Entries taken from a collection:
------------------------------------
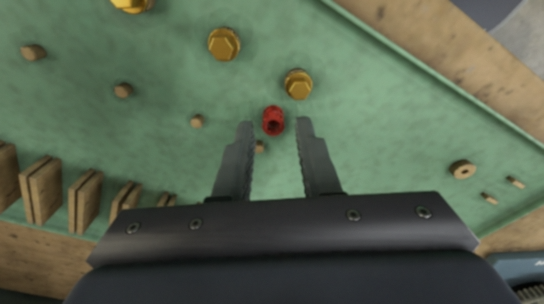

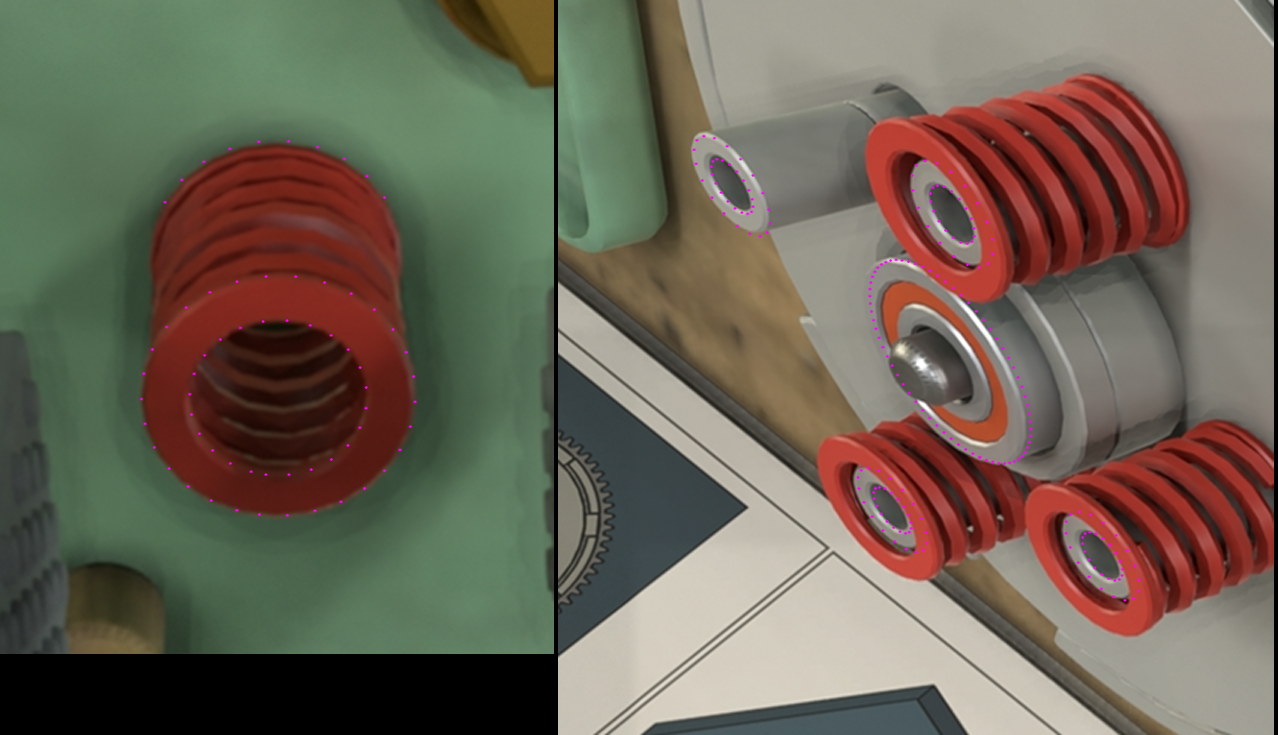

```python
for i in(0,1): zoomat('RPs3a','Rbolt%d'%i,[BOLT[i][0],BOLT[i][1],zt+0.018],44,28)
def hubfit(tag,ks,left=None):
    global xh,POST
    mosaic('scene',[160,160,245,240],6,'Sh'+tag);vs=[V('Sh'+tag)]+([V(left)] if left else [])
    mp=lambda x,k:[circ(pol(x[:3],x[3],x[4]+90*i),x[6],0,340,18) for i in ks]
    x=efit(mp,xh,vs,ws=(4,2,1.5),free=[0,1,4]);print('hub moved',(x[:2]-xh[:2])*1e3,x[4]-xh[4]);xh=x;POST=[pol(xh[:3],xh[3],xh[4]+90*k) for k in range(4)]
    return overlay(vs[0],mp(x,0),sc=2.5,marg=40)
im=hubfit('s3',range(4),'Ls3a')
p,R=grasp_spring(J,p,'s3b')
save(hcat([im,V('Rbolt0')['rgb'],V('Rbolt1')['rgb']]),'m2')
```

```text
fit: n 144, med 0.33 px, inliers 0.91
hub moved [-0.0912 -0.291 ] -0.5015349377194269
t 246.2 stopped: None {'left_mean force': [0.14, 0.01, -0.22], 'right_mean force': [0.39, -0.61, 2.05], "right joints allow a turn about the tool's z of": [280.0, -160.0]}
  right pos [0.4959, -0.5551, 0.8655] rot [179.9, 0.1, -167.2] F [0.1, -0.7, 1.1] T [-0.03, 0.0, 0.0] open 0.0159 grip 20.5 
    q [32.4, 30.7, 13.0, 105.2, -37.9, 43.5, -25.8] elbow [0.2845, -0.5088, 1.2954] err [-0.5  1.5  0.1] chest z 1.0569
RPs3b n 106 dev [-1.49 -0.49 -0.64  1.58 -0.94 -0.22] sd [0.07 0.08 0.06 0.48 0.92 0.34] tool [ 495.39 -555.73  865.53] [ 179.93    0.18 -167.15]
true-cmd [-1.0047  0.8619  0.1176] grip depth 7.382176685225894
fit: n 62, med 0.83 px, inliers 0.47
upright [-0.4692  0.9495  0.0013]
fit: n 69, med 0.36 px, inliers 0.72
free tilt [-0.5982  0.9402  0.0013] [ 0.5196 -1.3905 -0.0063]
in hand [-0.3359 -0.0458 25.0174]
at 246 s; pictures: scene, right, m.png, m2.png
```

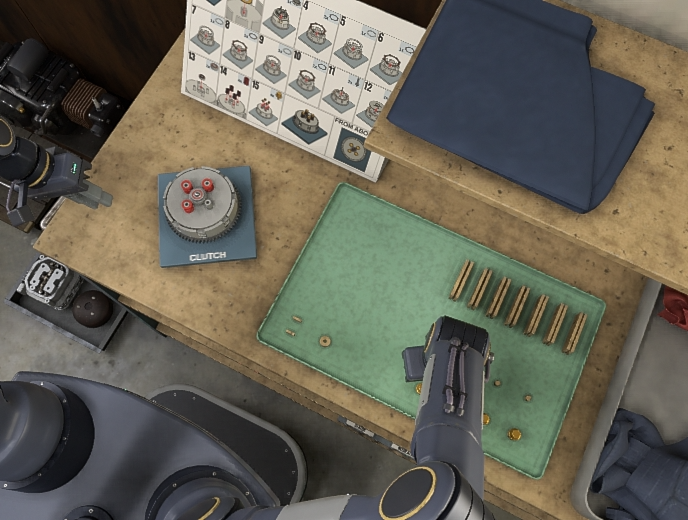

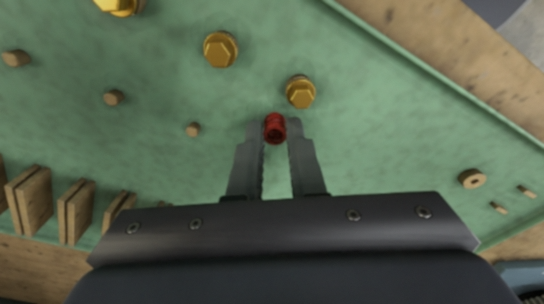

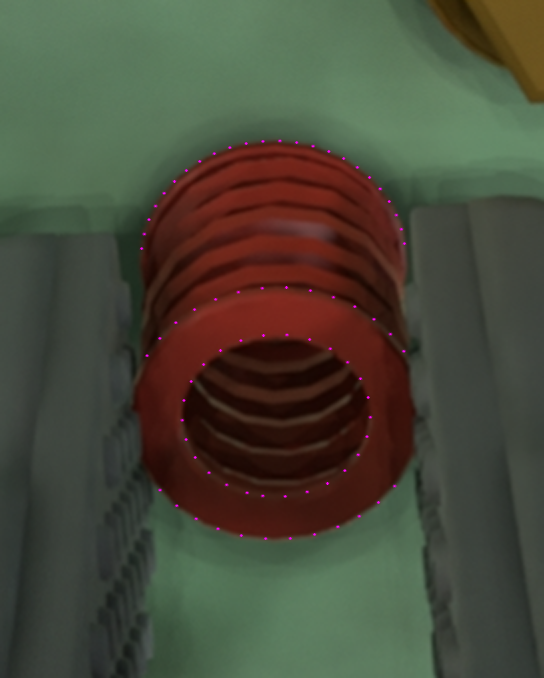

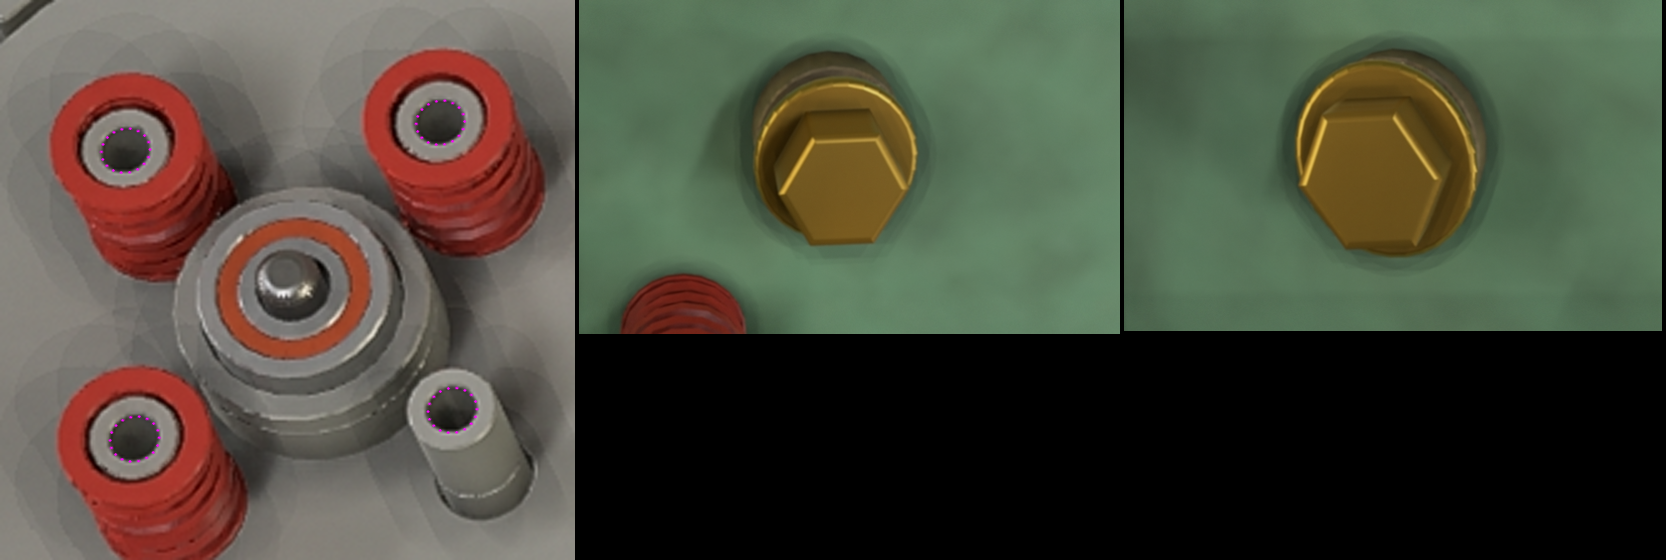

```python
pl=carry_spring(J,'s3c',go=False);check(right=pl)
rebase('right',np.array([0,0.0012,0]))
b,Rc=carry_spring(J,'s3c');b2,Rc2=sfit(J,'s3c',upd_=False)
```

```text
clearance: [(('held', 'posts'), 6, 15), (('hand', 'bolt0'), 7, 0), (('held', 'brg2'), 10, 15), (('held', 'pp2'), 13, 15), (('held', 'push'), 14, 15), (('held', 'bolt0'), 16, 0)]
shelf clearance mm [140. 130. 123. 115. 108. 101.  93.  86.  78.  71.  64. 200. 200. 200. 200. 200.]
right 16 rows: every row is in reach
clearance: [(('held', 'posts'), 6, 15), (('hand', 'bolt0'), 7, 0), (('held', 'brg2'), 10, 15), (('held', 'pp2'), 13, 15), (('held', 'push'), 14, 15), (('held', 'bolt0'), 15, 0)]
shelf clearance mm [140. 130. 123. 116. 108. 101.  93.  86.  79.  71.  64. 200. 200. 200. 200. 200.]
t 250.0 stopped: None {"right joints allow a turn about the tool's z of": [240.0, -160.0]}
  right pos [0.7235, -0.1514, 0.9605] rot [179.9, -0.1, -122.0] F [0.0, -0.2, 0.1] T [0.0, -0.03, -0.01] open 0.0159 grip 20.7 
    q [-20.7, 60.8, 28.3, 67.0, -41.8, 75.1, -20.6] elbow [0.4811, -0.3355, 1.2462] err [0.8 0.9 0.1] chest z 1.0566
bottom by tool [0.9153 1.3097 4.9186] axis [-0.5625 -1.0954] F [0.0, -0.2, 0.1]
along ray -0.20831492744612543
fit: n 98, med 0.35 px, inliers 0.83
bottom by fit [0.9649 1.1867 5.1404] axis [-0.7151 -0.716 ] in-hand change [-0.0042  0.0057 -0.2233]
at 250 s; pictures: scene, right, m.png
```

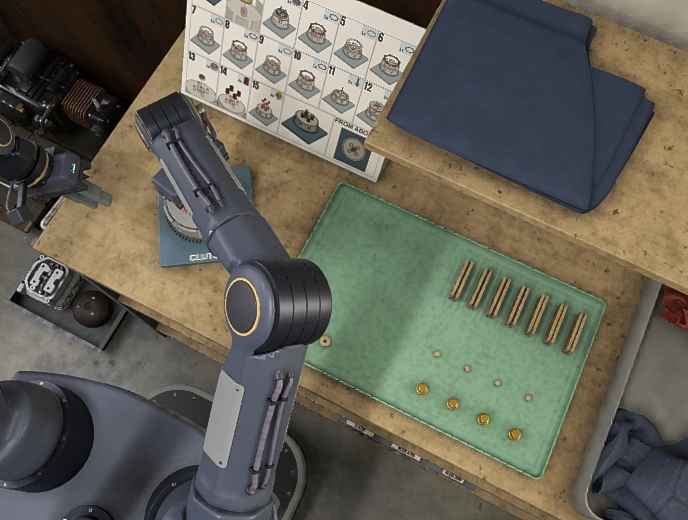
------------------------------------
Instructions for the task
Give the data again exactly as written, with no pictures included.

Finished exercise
```python
for i in(0,1): zoomat('RPs3a','Rbolt%d'%i,[BOLT[i][0],BOLT[i][1],zt+0.018],44,28)
def hubfit(tag,ks,left=None):
    global xh,POST
    mosaic('scene',[160,160,245,240],6,'Sh'+tag);vs=[V('Sh'+tag)]+([V(left)] if left else [])
    mp=lambda x,k:[circ(pol(x[:3],x[3],x[4]+90*i),x[6],0,340,18) for i in ks]
    x=efit(mp,xh,vs,ws=(4,2,1.5),free=[0,1,4]);print('hub moved',(x[:2]-xh[:2])*1e3,x[4]-xh[4]);xh=x;POST=[pol(xh[:3],xh[3],xh[4]+90*k) for k in range(4)]
    return overlay(vs[0],mp(x,0),sc=2.5,marg=40)
im=hubfit('s3',range(4),'Ls3a')
p,R=grasp_spring(J,p,'s3b')
save(hcat([im,V('Rbolt0')['rgb'],V('Rbolt1')['rgb']]),'m2')
```

```text
fit: n 144, med 0.33 px, inliers 0.91
hub moved [-0.0912 -0.291 ] -0.5015349377194269
t 246.2 stopped: None {'left_mean force': [0.14, 0.01, -0.22], 'right_mean force': [0.39, -0.61, 2.05], "right joints allow a turn about the tool's z of": [280.0, -160.0]}
  right pos [0.4959, -0.5551, 0.8655] rot [179.9, 0.1, -167.2] F [0.1, -0.7, 1.1] T [-0.03, 0.0, 0.0] open 0.0159 grip 20.5 
    q [32.4, 30.7, 13.0, 105.2, -37.9, 43.5, -25.8] elbow [0.2845, -0.5088, 1.2954] err [-0.5  1.5  0.1] chest z 1.0569
RPs3b n 106 dev [-1.49 -0.49 -0.64  1.58 -0.94 -0.22] sd [0.07 0.08 0.06 0.48 0.92 0.34] tool [ 495.39 -555.73  865.53] [ 179.93    0.18 -167.15]
true-cmd [-1.0047  0.8619  0.1176] grip depth 7.382176685225894
fit: n 62, med 0.83 px, inliers 0.47
upright [-0.4692  0.9495  0.0013]
fit: n 69, med 0.36 px, inliers 0.72
free tilt [-0.5982  0.9402  0.0013] [ 0.5196 -1.3905 -0.0063]
in hand [-0.3359 -0.0458 25.0174]
at 246 s; pictures: scene, right, m.png, m2.png
```





```python
pl=carry_spring(J,'s3c',go=False);check(right=pl)
rebase('right',np.array([0,0.0012,0]))
b,Rc=carry_spring(J,'s3c');b2,Rc2=sfit(J,'s3c',upd_=False)
```

```text
clearance: [(('held', 'posts'), 6, 15), (('hand', 'bolt0'), 7, 0), (('held', 'brg2'), 10, 15), (('held', 'pp2'), 13, 15), (('held', 'push'), 14, 15), (('held', 'bolt0'), 16, 0)]
shelf clearance mm [140. 130. 123. 115. 108. 101.  93.  86.  78.  71.  64. 200. 200. 200. 200. 200.]
right 16 rows: every row is in reach
clearance: [(('held', 'posts'), 6, 15), (('hand', 'bolt0'), 7, 0), (('held', 'brg2'), 10, 15), (('held', 'pp2'), 13, 15), (('held', 'push'), 14, 15), (('held', 'bolt0'), 15, 0)]
shelf clearance mm [140. 130. 123. 116. 108. 101.  93.  86.  79.  71.  64. 200. 200. 200. 200. 200.]
t 250.0 stopped: None {"right joints allow a turn about the tool's z of": [240.0, -160.0]}
  right pos [0.7235, -0.1514, 0.9605] rot [179.9, -0.1, -122.0] F [0.0, -0.2, 0.1] T [0.0, -0.03, -0.01] open 0.0159 grip 20.7 
    q [-20.7, 60.8, 28.3, 67.0, -41.8, 75.1, -20.6] elbow [0.4811, -0.3355, 1.2462] err [0.8 0.9 0.1] chest z 1.0566
bottom by tool [0.9153 1.3097 4.9186] axis [-0.5625 -1.0954] F [0.0, -0.2, 0.1]
along ray -0.20831492744612543
fit: n 98, med 0.35 px, inliers 0.83
bottom by fit [0.9649 1.1867 5.1404] axis [-0.7151 -0.716 ] in-hand change [-0.0042  0.0057 -0.2233]
at 250 s; pictures: scene, right, m.png
```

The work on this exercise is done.